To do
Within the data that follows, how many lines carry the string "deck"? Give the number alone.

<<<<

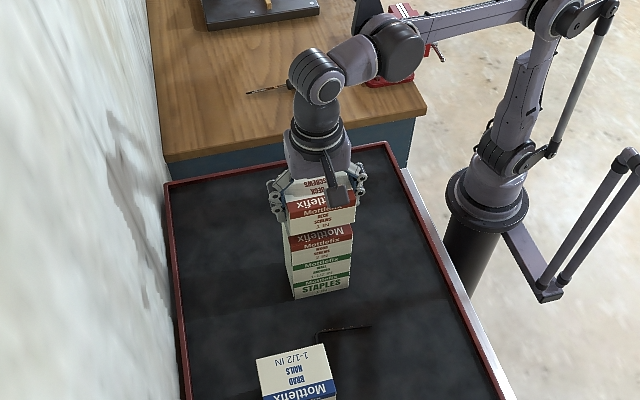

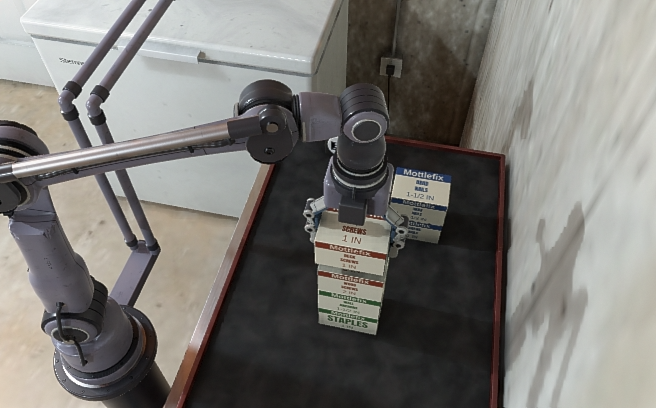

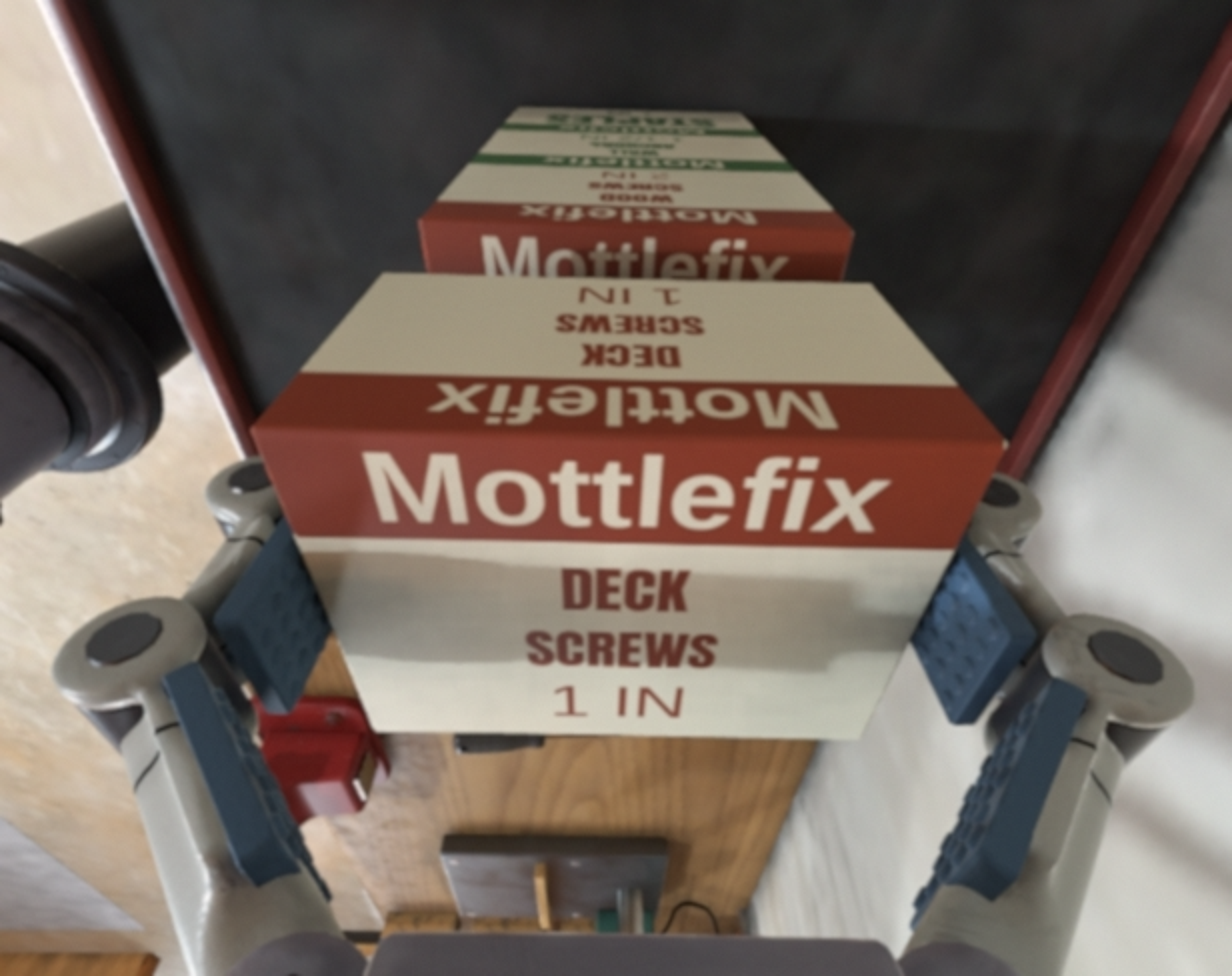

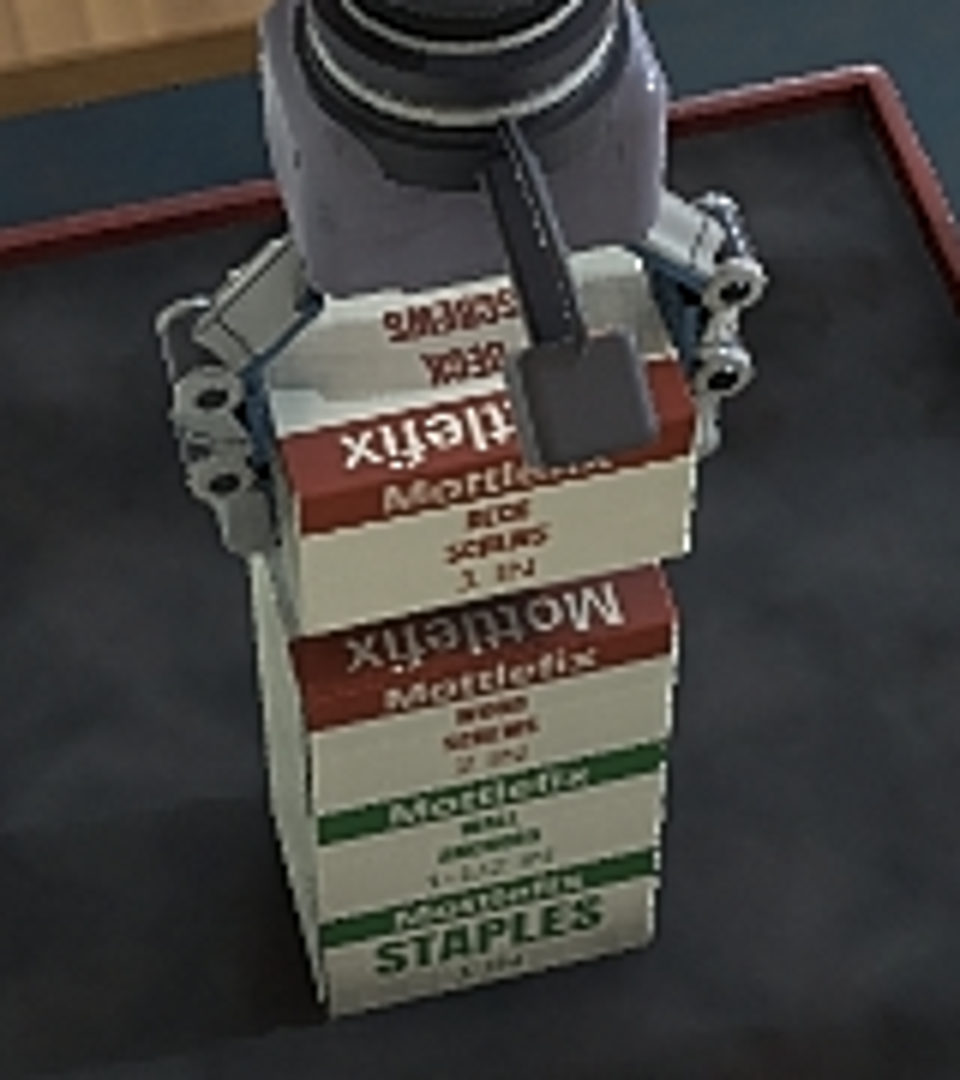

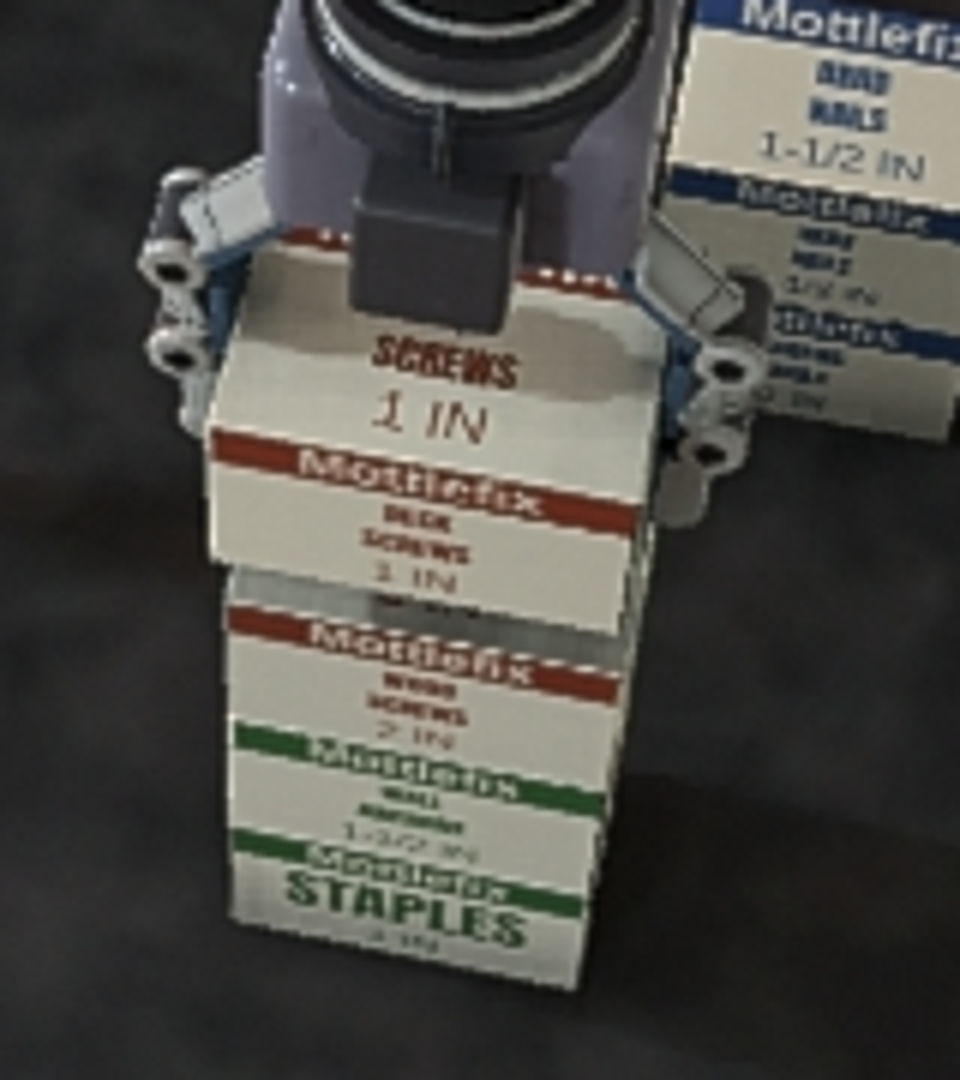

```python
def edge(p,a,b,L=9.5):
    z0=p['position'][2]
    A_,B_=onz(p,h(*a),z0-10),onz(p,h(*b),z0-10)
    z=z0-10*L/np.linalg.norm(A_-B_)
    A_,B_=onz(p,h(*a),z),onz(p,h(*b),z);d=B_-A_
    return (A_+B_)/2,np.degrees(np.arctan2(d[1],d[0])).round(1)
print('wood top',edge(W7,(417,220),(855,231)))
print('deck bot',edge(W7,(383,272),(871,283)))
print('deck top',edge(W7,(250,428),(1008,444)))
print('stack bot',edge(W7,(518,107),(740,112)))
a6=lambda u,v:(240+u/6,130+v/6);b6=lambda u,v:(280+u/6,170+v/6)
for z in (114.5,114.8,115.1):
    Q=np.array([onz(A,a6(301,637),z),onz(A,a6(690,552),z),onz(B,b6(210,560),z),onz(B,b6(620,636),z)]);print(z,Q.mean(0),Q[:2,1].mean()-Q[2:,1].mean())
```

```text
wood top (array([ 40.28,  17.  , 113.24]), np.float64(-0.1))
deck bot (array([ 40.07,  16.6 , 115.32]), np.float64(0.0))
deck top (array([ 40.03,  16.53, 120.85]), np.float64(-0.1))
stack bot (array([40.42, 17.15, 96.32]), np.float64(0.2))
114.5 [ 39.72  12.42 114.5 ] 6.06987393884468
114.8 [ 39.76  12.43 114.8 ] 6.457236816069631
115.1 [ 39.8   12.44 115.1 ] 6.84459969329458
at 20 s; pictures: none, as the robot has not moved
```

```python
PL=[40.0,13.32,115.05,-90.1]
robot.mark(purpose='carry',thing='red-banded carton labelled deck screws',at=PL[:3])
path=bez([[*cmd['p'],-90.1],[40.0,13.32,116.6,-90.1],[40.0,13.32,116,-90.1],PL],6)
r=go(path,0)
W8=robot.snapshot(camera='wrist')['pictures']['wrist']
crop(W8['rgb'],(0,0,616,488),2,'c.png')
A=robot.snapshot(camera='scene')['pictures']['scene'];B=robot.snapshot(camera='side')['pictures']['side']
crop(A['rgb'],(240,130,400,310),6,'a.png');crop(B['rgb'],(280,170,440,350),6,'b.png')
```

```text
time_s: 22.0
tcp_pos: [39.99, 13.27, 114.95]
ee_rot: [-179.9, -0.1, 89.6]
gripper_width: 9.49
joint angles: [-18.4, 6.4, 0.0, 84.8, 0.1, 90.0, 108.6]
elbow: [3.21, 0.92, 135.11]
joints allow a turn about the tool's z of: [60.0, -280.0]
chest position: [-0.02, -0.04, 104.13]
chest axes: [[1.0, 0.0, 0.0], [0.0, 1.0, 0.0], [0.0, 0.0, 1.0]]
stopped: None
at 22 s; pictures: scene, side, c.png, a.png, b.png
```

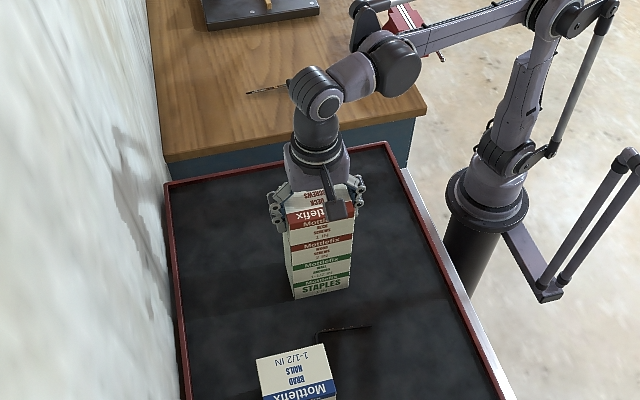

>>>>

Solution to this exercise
5